When Meghan McCain’s husband talked about how the Democrats will soon be dominated by “millennial girlboss energy” types and described the prospect as “crazytown”, progressive firebrand Alexandra Ocasio-Cortez was strictly correct to point out that women make up less than a third of the Senate, and millennials only 7%. But this is to miss the point.

The AWFL demographic, relatively underrepresented in the Senate, is overrepresented across media, journalism, nonprofits, HR departments, academia, and school teachers. Their views can expect enthusiastic signal-boosting and institutional support from such bodies. They’re also the demographic most overwhelmingly likely to vote Democrat. No wonder their political priorities increasingly shape Democratic political platforms: their high visibility makes it easy to mistake them for the entirety of the Left.
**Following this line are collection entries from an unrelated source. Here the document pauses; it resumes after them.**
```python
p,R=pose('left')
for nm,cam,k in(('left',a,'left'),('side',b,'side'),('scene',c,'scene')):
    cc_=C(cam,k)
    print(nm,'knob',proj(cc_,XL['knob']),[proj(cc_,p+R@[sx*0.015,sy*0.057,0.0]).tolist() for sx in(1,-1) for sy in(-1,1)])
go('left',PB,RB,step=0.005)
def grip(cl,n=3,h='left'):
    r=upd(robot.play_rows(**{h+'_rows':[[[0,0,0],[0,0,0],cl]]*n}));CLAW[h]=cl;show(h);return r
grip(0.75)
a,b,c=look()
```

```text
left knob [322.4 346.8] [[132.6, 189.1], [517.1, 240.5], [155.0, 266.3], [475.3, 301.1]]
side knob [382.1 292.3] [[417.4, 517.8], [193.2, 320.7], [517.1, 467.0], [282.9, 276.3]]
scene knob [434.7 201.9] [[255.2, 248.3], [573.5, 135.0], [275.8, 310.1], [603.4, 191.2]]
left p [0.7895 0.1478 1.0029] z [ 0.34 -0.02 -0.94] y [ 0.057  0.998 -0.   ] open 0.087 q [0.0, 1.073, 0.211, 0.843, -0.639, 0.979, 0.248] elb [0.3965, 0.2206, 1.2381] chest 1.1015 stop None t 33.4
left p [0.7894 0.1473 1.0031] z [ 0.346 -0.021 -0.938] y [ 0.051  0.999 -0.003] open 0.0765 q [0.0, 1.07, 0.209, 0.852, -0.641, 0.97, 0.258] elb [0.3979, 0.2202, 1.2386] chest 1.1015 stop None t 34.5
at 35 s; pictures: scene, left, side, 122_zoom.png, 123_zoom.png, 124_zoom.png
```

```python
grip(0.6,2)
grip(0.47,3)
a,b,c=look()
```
This makes AWFLs inclined to get involved with transgendered people's "rights," given their vested interest in blurring distinctions between the sexes, so as to disseminate the notion of any and all being equally suited to any kind of occupation or societal opportunity, 

It's also behind their stake in abortion:

. . . such women are structurally dependent on medical interventions to keep their bodies free from the rigours and long-term obligations of pregnancy, childbirth and dependent children. In other words: for AWFLs overall, abortion really is an existential issue. And making the midterms a referendum on that issue appears to have paid off. For suburban women, and indeed the electorate overall, it seems gas prices remain some way downstream of the tech-enabled reproductive “freedom”that knowledge-class Clinton feminists routinely frame as a precondition for personhood as such.

An observation after reading both articles: the highest-paying occupations (engineering, IT, finance, which are at present still male-intensive) are not necessarily the most culturally influential. The thing to pay attention to is the continuing proliferation of jobs that shape our institutions' priorities. And men aren't filling those jobs too much. Not even married women. 

This is how sweeping change happens to post-American society as most of us are busy distracting ourselves.